You had to run after it, fight it, bring it down, kill it and carve it up into chomp size pieces.
And eat as much of it as you could before it either got stolen by other opportunistic predators, or rotted away.
So, as you can see, getting your vittles was not easy, by any means.
And the only way you could make it through periods of famine was by eating like a machine whenever you managed to find food.
So it would coast you through the lean days.
So that became our genetic blueprint.
Now, however, in this day and age, we face a slight problem.
Food is no longer in short supply. We have LOTS of food.
I am not talking about how well this abundance is distributed – that is a story for another day.
I am talking that most of the developed world has lots of food available.
And you don’t even have to expend a ton of energy and endanger your life running after it to catch it anymore.
It’s served up in nice, ready-to-cook-and-serve, carry home containers at your local, friendly supermarket.
So, lots of foods, easily available.
That’s the first part of it.
Presented to an eating machine, who will mow throught it with wild abandon.
That’s the second part of it.
The worst news, however, is that all this food we have today is laced with so many empty calories, it’s just mind boggling.
LOTS of calories – check.
Nutritional value – ZERO!!!
Portion size? What fucking portion size? Gimme the whole damn box!!
So we have an evolutionary face stuffing machine, presented with an infinite array of food, that’s just full of calories and no nutrients.
This is an absolutely PERFECT setup for world domination.
That’s the basis of my World Domination Master Plan.
Now read on and be amazed at my genius!!!
Muhahaha!
IT’S ALL IN THE NAME
The first thing I will do is find the shittiest food I possibly can, source it at minimal prices and sell it to people for a hand-rubbing profit.
The obvious problem in this preliminary setup is – how can you take disgusting, low grade, cheap ass, disease inducing food and convince someone to buy it and actually eat it?
Ah…a fancy name will be instrumental.
Let’s see – call it “fucked food” isn’t going to work.
Let’s call it “FAST FOOD” instead!!
Sounds perfect doesn’t it?
It’s catchy, nippy and zippy.
A name that will easily make people forget they are eating poison.
Done!
Next.
LET’S MAKE FAST FOOD SEXY!!
I’ll make friends in high places, and promise them kickbacks in sales.
That will give me leverage into marketing my (otherwise dangerous) products into prime time.
If THEY make money, it will give my ass carte blanche to market with impunity. The better my sales, they more money they make!
So now let’s Market my product.
I said Market. Capital M!
I am talking snazzy ass marketing, perfectly designed ads, with sparkly, happy people in them, specifically chosen colors, images and words – all done to make my low grade food look oh-so-fucking-desirable.
I am talking newspapers, glossy magazines, TV, movies – the whole works. The more the merrier. The louder the trumpet, the more the listeners.
NOW, IT’S TIME TO UNLEASH THE STUFF!
So I would put a fast food outlet on just about every damn street on the planet.
USA! No problem! China. Bingo! Europe.
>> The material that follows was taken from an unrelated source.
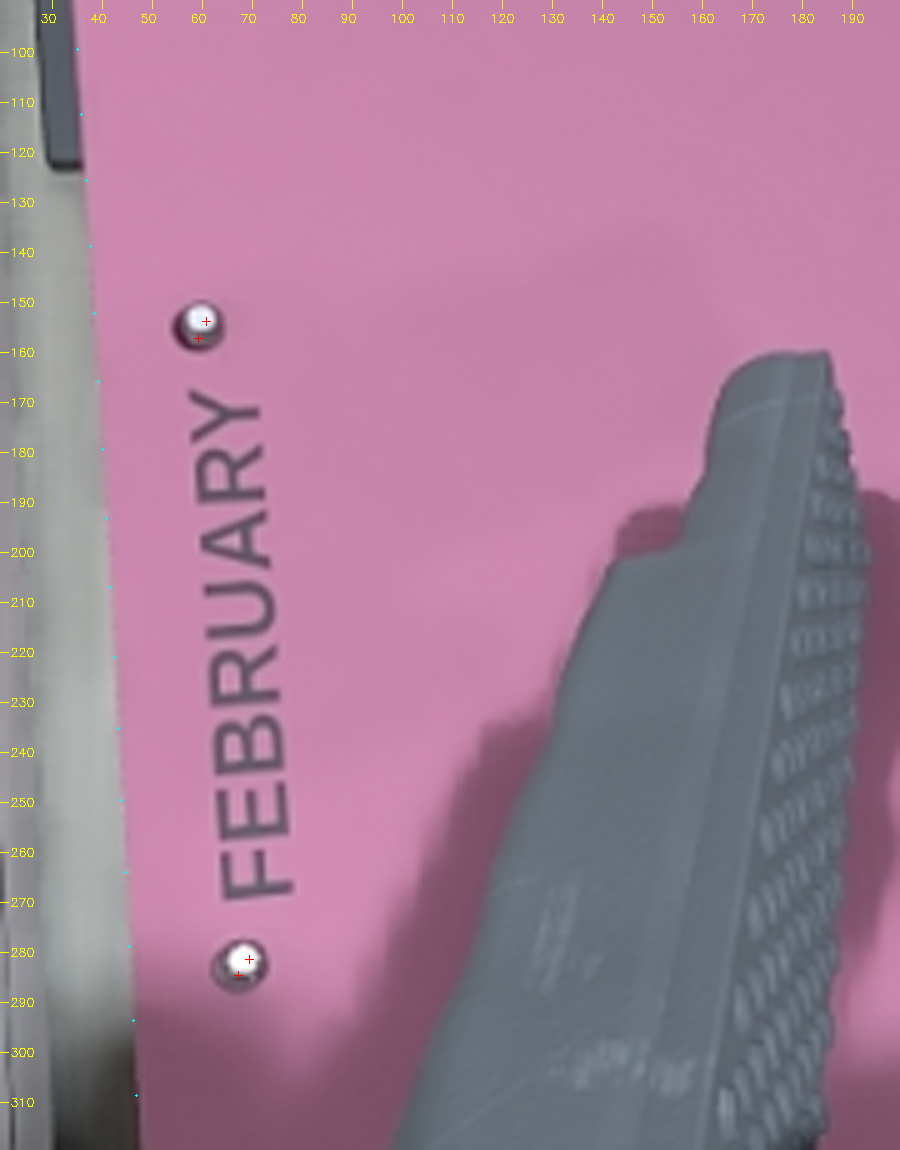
Nail those fuckers.
I would even make sure that even if you went into deepest, darkest Africa, you’d find a fast food outlet nestled in between the jungle trees, staffed by pink flamingos and with a silverback gorilla on door security detail.
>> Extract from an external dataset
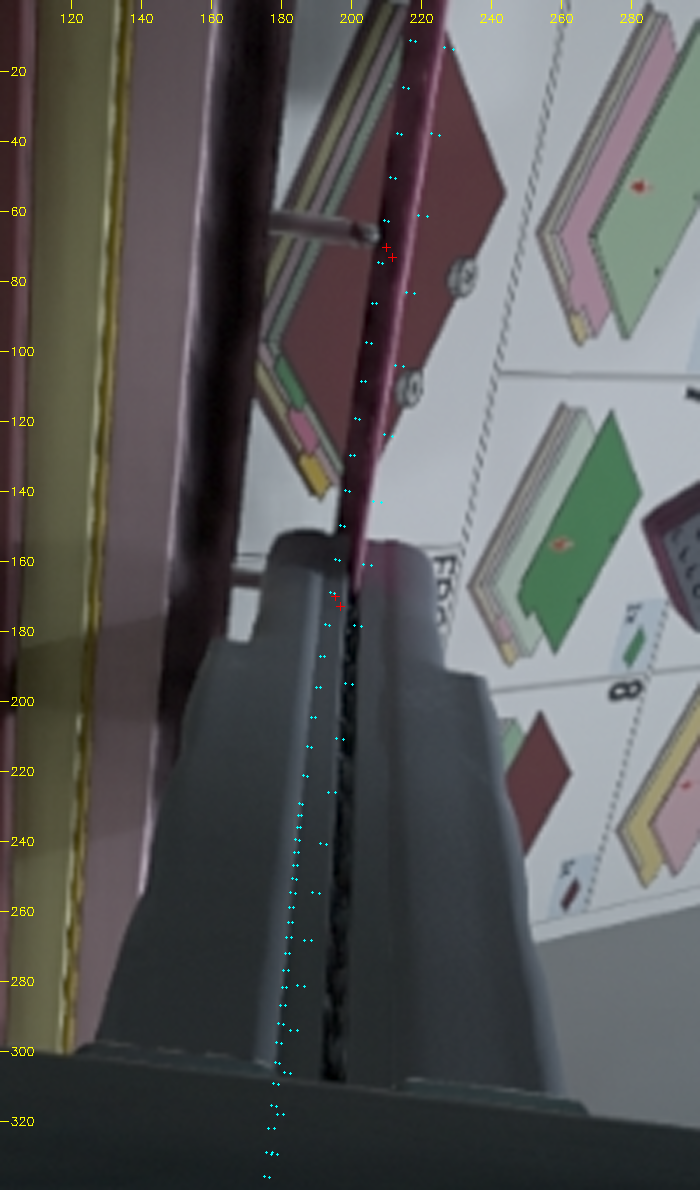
Wherever you go in the world, I would just make absolutely sure that the lure of my food was right up your nose.
Irresistible.
And inescapable.
TO BE CONTINUED…
Want to hear more of how my plan evolves?
Then join me for PART 2 of HOW TO RULE THE WORLD as I reveal more details about the way I am going to ensnare even more people in the biggest heist ever designed.
See you there!
Zach says
Excited for part 2. 🙂
admin says
It will be out in the next couple of days Zach! Thank you for reading Part 1!!
Kate says
Great post! You are one evil dude.
admin says
Oh yes Kate!! You wait till you see Part 2 if you want to see evil plotting at its finest… 🙂
Kate says
Man, if I was REALLY evil… I think I’d try to mutate and patent crops, put all the farmers out of business, destroy what nature spent eons perfecting, and force people buy my inferior seeds if they wanted to grow food.